Cristina Monet-Palaci grew up spending time between the U.S., Italy, France, and England. After studying drama at the Central School in London, she went to Harvard. That’s where she met Michael Zilkha, co-founder of ZE Records. She was the singer of the label’s first release, the 1978 single “Disco Clone.” Her debut album, 1980’s Doll in the Box, was produced by August Darnell of Kid Creole and the Coconuts. It featured her cover of the Peggy Lee single “Is That All There Is.” That same year she released a cover of the Beatles’ “Drive My Car” as a single. Her Don Was-produced 1984 album Sleep It Off—her last album that featured the single “Things Fall Apart”—followed. She was married to Zilkha from 1983 to 1990.

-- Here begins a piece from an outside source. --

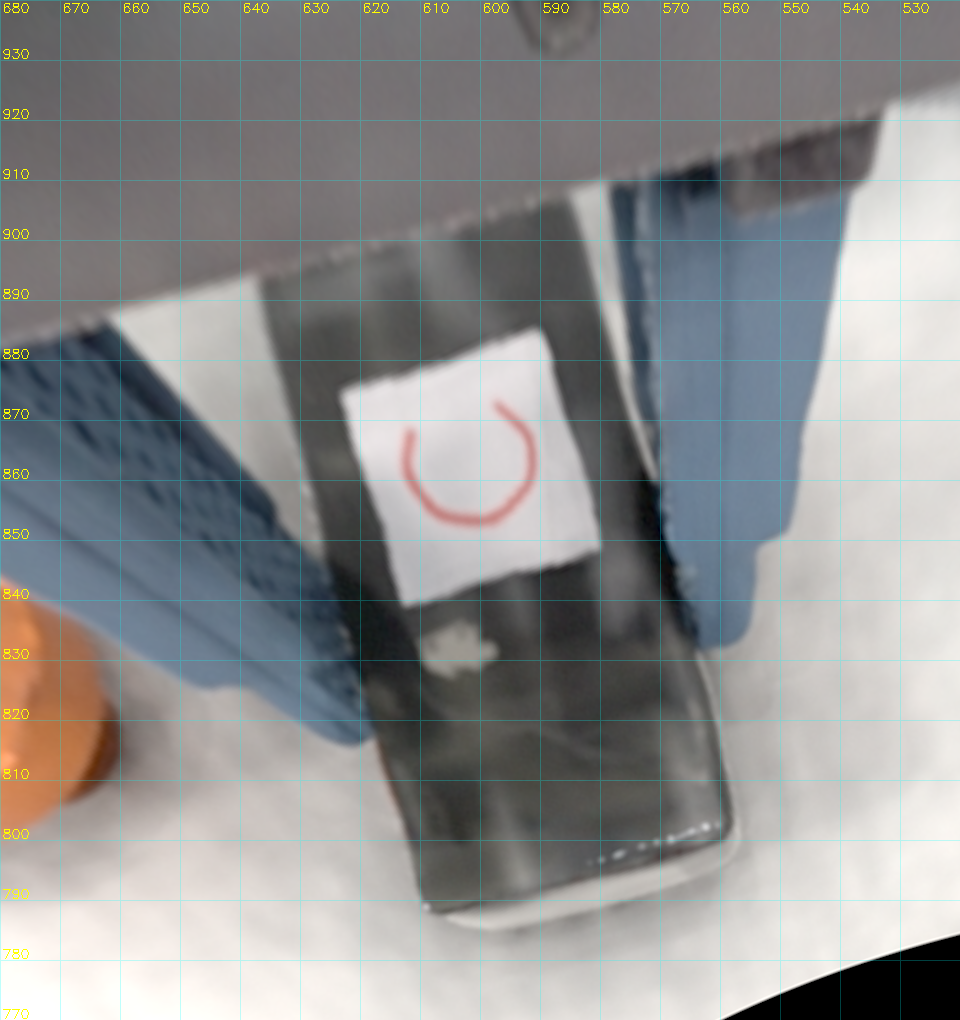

Cristina described her synth pop music as “cynical.” The first song on Sleep It Off, for example, begins, “My life is in a turmoil/My thighs are black and blue/My sheets are stained so is my brain/What’s a girl to do?” In a 1984 New York Magazine feature, Cristina discussed her disinterest in the hit records of that era. “Rock is full of rich people still writing about railroad tracks,” she said. “There’s very little irony in pop music now. I don’t see why somebody can’t write about gossip phenomena with a bleak sense of humor?”